Opinion: American bourbon trail delivers nasty spills, investor thrills.
Each of the 6,000 hand-numbered bottles of Indiana bourbon whiskey named after Greg Metze sells for about $75.
But if you really want to experience the liftoff in American craft-whiskey production, you’d have done well to invest in his employer, MGP Ingredients MGPI, +1.67% , whose shares climbed 64% last year.
Brown spirits are booming, and so are craft distillers.
It is a cautionary tale. Big spirits companies are crowding the U.S. market with their own brands, and niche marketing strategies. And behind every market boom, a bust inevitably lurks. The number of craft distillers has increased more than tenfold in a decade, and the average firm is only three years old, according to research by Eamonn Ferry, Francois Mosnier and Jean Letzelter of Exane BNP Paribas.
But for now, American whiskeys are at least as fun to watch as to savor.

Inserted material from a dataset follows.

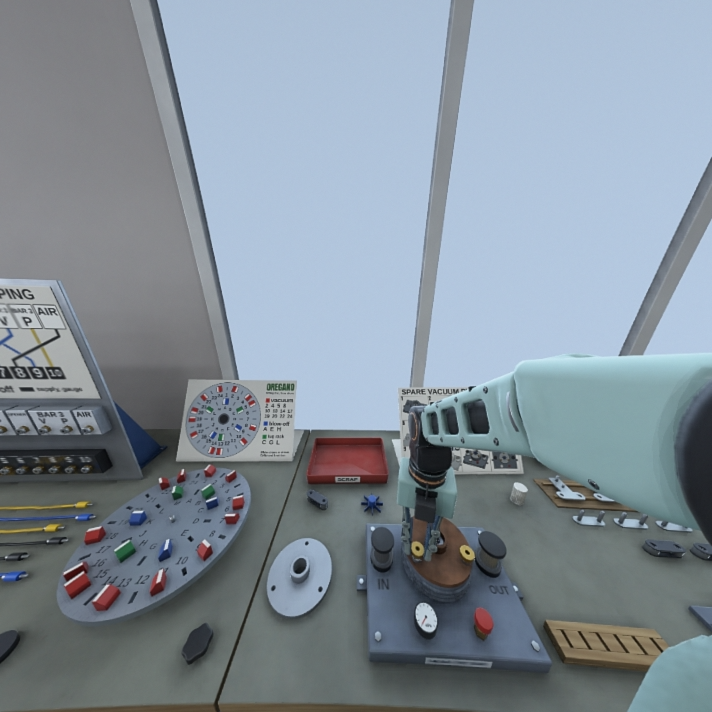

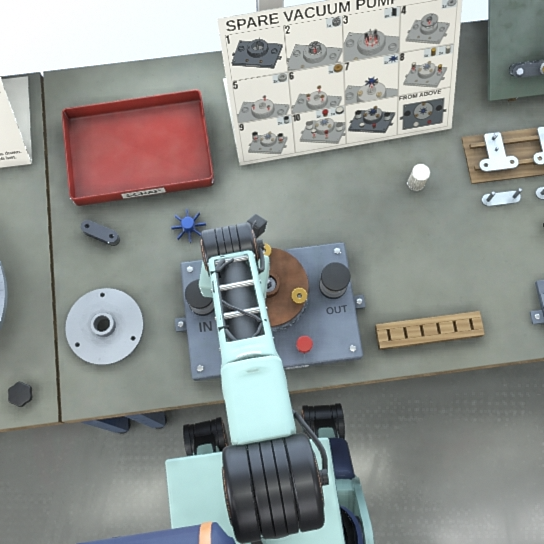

The MGP story is just one example. In danger of being left behind amid a generational boom that is reshaping U.S. grain fields and export markets, the founding family confronted management during a proxy contest for control of the Atchison, Kansas-based company in 2013. Lurching from quarter to quarter, MGP was trading for about $6 a share, less than one-quarter its market value today.
The grandchildren of founder Cloud Cray Sr. seized operational control. And in July 2014 they installed former Brown Forman and Next Level Spirits executive Gus Griffin as CEO.
“I expected to find a bruised and battered company after that proxy fight,” Griffin told me. “What I found was a positive, collaborative culture, unlike any I’ve experienced. … It was very clear they had underutilized assets. They had tremendous macro trends that were going to benefit them.”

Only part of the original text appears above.